In Search of Sunshine, Water and a Safe Haven in the Brazilian Highlands

In This Edition

The Brazilian Highlands comprise potentially the most productive agricultural region on earth. Rich in soil, sunshine and water, in theory their produce could feed most of the world. The present reality, however, is far different. A remote location, poor infrastructure and corruption render the region far less productive than it would otherwise be. But given excessive debts, zero interest rates and associated asset price bubbles in much of the world, investors must search far and wide to find undervalued assets that can serve as protection against the risks of default, debasement and devaluation. Earlier this year I set out by airplane, automobile and tractor to survey the Highlands. In this report, I summarize my key observations and some associated investment ideas.

[Hear More: Ned Schmidt: This Year Likely Marks the Bottom in Agricultural Commodities]

Miles From Nowhere

For much of my working life I worked for major banks as a global macro investment strategist. While this occupation required frequent, long-distance travel, at least I was generally able to fly business class and stay in modern, city-center hotels.

While I hardly regret my decision several years ago to set out working independently, with rare exception I now travel in more humble fashion: economy class by air; spartan accommodations on the ground. Yet when it comes to the Brazilian Highlands, humble is simply the only class of travel. And so, when I was invited to visit the region and tour some large farming operations earlier this year, I packed my bags appropriately with clothes that would not show the dirt and dust; a hat to block the intense sun; boots that could handle the heavy mud; and some skin cream that would supposedly repel the bugs (which it did rather effectively, I would add).

On arrival at the Brasilia airport I was greeted by two drivers, neither of whom spoke any language other than Portuguese. This was not a problem as I speak a few words and they knew who I was and where we were going.
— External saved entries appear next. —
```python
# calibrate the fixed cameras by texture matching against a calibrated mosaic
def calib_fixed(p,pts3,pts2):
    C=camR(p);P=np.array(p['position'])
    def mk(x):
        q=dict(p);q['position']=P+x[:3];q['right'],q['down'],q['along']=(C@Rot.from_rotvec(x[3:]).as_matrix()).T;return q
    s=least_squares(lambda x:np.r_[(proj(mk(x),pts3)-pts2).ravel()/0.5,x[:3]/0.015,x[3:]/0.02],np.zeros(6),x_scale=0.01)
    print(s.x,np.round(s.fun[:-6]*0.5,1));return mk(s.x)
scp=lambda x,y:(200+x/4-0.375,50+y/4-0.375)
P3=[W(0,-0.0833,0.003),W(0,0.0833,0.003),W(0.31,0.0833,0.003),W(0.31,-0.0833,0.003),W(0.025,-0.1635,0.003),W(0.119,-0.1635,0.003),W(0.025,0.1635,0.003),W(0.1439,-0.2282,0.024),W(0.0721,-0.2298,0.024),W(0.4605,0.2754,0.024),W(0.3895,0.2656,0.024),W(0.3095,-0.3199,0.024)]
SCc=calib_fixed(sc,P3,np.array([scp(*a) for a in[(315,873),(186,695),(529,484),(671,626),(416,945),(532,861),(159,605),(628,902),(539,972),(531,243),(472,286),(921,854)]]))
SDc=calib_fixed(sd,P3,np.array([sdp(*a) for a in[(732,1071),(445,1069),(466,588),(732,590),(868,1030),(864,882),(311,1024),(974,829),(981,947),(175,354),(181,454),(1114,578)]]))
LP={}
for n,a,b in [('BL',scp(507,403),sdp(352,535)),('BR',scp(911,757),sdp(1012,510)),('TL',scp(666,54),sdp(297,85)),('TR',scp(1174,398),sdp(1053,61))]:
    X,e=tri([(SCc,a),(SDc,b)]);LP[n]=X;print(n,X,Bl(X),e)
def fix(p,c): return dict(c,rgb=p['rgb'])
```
But on the long, long car journey to the town of Luis Eduardo, communication difficulties became a source of entertainment and, at times, frustration. In one instance, the drivers attempted to explain that the traffic was unusually heavy and so the trip would take nine rather than the expected eight hours. My minimal knowledge of Portuguese—I vacation in Portugal with my family most summers—resulted in a misunderstanding that we had only one more hour to travel. Sadly, we were only about halfway to Luis Eduardo at the time.

Most readers of this report probably have never heard of Luis Eduardo. But although you might not have heard of it, you are almost certain to have served up some of its produce on your dining table; to have worn an article of clothing made of its cotton fiber; or to have drunk a cup of coffee brewed from local beans.

Luis Eduardo is located deep in the Brazilian Highlands that rise up out of the Amazon basin to the west and the north and stretch all the way to the Atlantic coastal cities of Sao Paulo and Rio. In total they comprise nearly half of Brazil, some 4.5mn square kilometers. Luis Eduardo is in Western Bahia, west of the São Francisco River. Western Bahia consists of 6 million hectares, of which 4 million is suitable for rain-fed or irrigated agriculture. In general, it can be divided into two sub-regions: the "Valley", characterized by clay soil and undulating topography with an altitude of 500-600 meters, and the “Cerrado Highlands”, where Luis Eduardo is situated, which is flat and consists of more sandy soils and an altitude of approximately 800 meters.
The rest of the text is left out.